The FCA operational resilience deadline of 31 March 2025 is almost upon us. Unplanned bank tech and system outages seem to be rarely out of the news. And now the UK Parliament’s Treasury Select Committee has waded into the debate. Dynatrace’s UK & Ireland Regional Director, Financial Services, Martin Bradbury, tells RBI that the TSC inquiry into bank IT failures should serve as a wake-up call to the banks.

It reported on 6 March that there were at least 158 banking IT failure incidents that affected millions of customers’ ability to access and use services between January 2023 and February 2025. In total, the system outages add up the equivalent of some 33 days.

And that figure does not include the most recent outages affecting millions of Barclays customers between 31 January and 2 February. Further disruption occurred at various banks on 28 February.

Common reasons given for the IT failures include problems with third-party suppliers, disruption caused by a change in systems and internal software malfunctions. To date, compensation payments to individual impacted customers have been modest. Barclays confirmed that 56% of online payments during the incident failed due to ‘severe degradation’ of their mainframe processing performance. Barclays expects to pay between £5m and £7.5m in compensation to customers for ‘inconvenience or distress’.

When taking into account all of the information provided by Barclays to the TSC, this means the bank could pay out up to £12.5m in compensation due to outages. Until the Barclays systems issues, the highest amount paid out by a firm in the last two years was just £350,000 by Bank of Ireland.

UK banks bad run of IT outages

“We’ve had a particularly bad run over the past few months of these incidents with at least two of them falling on, arguably, the worst possible day of the month for those payment issues to occur,” Bradbury tells RBI.

“People are trying to pay bills. They’re trying to send salaries. They’re trying to receive salaries. And having a number of those high-profile incidents in such a short space of time is going to prick the ears of the powers that be in the Select Committee. We’re so dependent on these digital services now that we struggle to operate without them. So, I think it is a big warning.”

He says that the practicalities and the challenges of actually implementing a strategy to deal with potential IT failures are significant, when one considers how most of the organisations are organised.

“They organise themselves in in silos, around product lines, around parts of their technology infrastructure. They have tools and monitoring capabilities that look into one part of the ecosystem.

“We’re working with a lot of organisations to transform that siloed viewpoint into an end-to-end view of their digital ecosystem. This brings all of that together and uses artificial intelligence and automation to tell them very quickly ‘you know an outage has happened or an outage is coming.’ This is the business impact, the customer level impact.”

As two client examples, Bradbury references the firm’s work with BNZ and Toronto Dominion.

“At Dynatrace, we take a radically different approach to how many organisations would record monitoring historically.

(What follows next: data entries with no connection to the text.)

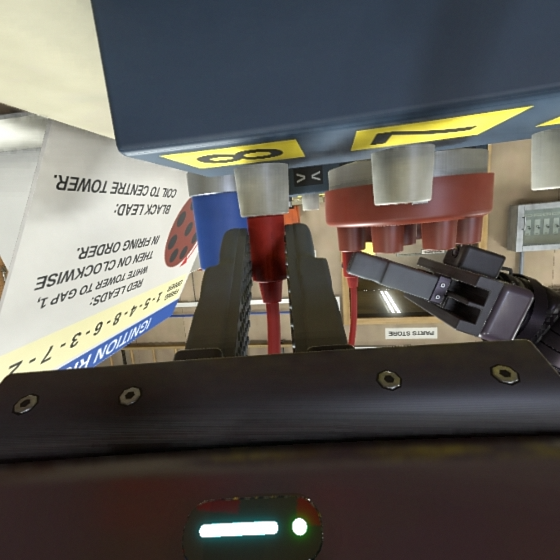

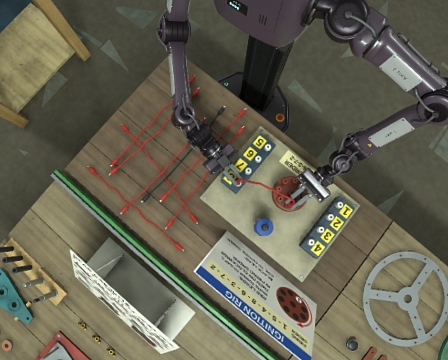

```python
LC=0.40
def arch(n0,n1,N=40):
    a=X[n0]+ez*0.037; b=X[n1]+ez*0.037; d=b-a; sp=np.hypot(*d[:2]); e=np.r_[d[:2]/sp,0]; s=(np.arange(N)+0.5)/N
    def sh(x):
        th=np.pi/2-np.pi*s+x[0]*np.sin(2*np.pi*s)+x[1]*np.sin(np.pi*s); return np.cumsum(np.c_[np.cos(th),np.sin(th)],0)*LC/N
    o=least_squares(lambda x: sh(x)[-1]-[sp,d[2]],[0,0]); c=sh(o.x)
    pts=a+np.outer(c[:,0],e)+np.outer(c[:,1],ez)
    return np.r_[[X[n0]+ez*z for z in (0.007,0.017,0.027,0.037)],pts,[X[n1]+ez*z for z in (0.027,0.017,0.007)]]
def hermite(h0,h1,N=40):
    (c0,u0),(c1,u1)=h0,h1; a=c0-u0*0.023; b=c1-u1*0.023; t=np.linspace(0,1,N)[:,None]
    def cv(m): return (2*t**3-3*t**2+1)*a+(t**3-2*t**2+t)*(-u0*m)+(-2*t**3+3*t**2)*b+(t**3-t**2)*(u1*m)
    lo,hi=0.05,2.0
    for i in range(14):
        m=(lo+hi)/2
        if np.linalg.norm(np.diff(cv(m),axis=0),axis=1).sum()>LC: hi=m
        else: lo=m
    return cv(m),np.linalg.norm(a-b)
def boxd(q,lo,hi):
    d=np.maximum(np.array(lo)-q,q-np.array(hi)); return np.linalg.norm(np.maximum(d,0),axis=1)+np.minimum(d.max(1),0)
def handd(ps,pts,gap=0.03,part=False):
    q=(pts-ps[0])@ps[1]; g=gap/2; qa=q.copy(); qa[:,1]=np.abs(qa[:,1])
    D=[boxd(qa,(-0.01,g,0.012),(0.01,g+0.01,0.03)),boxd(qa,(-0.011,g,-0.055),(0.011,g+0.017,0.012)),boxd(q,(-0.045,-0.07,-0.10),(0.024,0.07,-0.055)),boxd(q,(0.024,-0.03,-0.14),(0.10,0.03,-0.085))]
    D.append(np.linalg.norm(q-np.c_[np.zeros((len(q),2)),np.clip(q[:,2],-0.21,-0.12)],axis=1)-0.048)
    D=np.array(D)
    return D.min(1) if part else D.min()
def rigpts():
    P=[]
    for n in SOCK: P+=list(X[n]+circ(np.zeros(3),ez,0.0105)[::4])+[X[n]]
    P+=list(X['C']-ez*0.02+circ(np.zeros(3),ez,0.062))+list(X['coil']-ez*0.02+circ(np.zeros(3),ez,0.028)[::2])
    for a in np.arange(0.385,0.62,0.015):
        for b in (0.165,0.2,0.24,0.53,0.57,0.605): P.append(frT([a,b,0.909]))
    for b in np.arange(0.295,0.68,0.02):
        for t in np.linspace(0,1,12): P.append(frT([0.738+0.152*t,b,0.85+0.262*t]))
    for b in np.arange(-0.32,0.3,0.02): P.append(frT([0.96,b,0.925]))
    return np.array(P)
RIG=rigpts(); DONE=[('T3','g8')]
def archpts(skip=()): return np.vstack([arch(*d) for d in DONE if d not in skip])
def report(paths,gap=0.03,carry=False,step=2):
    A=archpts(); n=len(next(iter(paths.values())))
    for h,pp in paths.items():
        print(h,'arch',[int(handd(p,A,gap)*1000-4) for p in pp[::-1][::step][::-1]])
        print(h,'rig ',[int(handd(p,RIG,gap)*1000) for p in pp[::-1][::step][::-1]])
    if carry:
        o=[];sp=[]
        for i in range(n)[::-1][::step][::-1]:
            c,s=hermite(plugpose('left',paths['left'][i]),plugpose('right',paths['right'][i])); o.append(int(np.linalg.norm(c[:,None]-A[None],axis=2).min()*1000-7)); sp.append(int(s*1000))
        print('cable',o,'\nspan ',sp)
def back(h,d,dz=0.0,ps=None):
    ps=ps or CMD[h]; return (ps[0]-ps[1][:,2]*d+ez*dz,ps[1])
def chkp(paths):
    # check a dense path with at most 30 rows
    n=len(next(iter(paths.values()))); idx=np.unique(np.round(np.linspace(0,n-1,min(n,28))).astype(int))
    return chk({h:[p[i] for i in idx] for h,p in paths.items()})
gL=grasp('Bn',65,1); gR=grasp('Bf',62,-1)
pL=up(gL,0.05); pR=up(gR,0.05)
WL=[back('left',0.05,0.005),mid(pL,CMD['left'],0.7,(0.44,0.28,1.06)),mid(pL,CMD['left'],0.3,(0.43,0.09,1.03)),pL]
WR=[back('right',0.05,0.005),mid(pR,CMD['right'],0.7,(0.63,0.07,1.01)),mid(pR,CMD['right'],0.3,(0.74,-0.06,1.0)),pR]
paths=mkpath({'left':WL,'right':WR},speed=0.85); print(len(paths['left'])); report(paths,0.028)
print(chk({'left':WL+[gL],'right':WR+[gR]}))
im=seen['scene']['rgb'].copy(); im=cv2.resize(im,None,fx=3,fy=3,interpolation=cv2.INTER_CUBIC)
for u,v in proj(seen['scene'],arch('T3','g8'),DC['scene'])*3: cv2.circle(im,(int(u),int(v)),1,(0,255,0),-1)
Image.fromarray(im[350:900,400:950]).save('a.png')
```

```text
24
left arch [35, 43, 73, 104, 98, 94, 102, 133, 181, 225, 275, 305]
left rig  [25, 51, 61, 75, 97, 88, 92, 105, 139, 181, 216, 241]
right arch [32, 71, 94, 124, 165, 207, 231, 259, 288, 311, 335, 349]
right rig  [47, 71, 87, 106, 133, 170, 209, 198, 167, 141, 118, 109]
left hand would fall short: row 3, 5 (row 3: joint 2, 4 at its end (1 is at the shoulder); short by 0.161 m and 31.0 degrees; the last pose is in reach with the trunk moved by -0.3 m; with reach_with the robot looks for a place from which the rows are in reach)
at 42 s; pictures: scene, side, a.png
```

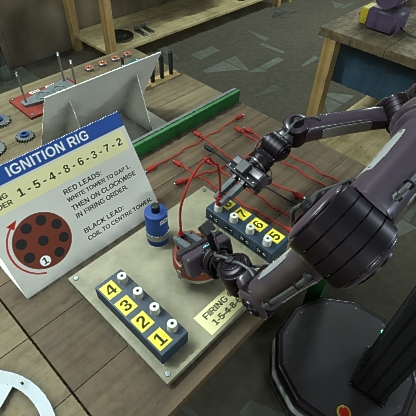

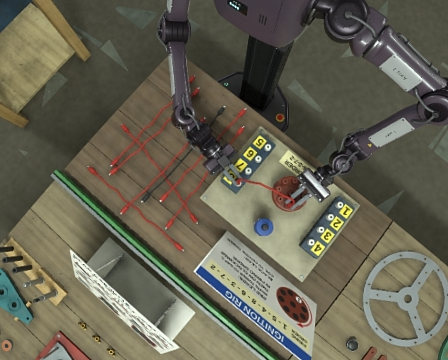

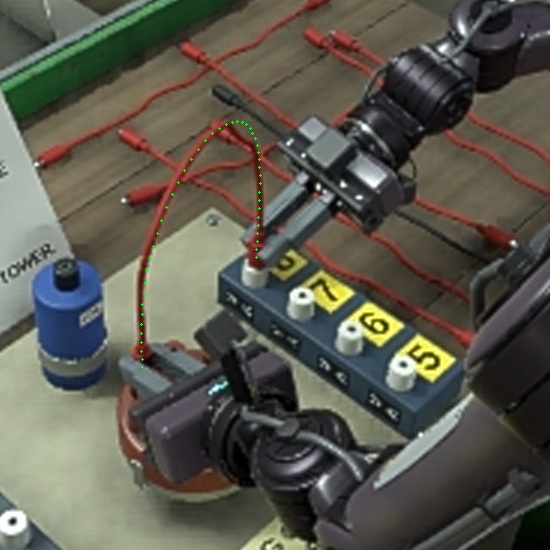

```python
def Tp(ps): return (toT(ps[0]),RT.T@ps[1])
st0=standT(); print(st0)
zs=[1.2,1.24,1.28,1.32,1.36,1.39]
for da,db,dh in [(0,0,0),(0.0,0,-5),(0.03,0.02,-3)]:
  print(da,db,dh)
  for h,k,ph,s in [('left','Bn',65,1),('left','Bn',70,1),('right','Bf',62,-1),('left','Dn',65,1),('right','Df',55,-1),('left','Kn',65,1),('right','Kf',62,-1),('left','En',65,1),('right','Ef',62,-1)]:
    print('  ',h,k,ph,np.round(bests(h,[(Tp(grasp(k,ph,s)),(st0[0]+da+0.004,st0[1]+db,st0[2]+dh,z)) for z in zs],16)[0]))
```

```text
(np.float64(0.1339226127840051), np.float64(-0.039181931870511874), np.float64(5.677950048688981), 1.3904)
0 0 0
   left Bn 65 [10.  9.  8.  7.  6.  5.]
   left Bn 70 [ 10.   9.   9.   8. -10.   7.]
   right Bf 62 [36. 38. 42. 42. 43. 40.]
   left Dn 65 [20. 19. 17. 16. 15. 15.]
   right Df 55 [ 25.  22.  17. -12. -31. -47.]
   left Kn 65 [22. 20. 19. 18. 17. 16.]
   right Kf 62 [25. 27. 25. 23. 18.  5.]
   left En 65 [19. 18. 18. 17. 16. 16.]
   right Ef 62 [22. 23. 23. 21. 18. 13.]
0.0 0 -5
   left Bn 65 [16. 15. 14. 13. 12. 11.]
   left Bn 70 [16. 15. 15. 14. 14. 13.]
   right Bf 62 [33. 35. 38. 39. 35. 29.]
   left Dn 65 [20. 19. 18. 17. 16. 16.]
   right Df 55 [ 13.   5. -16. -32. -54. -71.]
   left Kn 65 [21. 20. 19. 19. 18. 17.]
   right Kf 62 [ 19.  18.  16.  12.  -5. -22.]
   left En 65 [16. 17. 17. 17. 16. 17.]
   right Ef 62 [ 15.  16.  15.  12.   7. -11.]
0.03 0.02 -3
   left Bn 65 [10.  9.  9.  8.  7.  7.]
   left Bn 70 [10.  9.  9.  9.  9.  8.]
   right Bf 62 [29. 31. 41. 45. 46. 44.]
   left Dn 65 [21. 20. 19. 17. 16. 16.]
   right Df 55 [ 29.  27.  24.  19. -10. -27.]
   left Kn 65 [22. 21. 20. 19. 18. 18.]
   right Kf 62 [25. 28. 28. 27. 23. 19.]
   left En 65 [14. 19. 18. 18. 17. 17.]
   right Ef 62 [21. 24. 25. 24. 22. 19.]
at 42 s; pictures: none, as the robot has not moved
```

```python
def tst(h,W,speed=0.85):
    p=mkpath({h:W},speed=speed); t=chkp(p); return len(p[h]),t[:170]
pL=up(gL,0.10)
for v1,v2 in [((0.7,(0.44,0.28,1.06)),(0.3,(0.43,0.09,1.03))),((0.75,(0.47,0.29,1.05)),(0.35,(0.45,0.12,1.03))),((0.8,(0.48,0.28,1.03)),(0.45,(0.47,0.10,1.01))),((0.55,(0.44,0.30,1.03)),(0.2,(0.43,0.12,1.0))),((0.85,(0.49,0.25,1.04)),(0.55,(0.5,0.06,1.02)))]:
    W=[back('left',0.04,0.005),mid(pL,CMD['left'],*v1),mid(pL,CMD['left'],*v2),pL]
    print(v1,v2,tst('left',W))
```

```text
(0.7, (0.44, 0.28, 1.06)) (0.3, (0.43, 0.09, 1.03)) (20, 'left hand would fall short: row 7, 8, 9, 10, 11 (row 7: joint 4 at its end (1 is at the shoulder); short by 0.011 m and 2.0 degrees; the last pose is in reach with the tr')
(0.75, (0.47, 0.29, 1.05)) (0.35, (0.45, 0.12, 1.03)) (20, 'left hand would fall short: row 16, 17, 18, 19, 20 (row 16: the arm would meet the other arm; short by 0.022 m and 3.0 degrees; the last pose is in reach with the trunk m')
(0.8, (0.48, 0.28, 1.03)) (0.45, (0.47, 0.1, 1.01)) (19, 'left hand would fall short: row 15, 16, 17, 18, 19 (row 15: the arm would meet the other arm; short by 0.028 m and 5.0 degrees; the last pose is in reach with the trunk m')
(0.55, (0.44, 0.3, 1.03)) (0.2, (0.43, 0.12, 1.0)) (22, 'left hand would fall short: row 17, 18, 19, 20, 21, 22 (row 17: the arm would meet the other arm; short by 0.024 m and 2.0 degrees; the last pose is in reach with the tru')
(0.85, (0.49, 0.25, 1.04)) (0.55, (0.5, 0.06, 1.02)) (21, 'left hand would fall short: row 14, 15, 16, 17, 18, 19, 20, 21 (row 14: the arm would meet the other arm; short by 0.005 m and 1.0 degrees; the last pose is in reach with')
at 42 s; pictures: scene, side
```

We bring a platform with artificial intelligence and automation to help organisations manage their digital ecosystem. That means we help organisations massively reduce major incidents. We saw BNZ in New Zealand reduce its major incidents by 94% through implementation of Dynatrace. At TD, we helped it respond 25% faster to incidents as a result of implementation. It saves hours and hours of manual toil through smart use of technology.”

Banks must improve their customer communication

He adds that there will always be some technology failures and human process failures. There will be mistakes made that will cause customer impact. But the aim has to be for firms to know about these issues before customers do and then undertake the essential remedial work quickly. In addition, he highlights the need for better customer communication and ensure customers can be told how long it will take before the service will be restored.

“Some organisations are very advanced on that journey and some organisations are not yet fully enabled in that type of strategy. There still remains a huge amount of work to do.”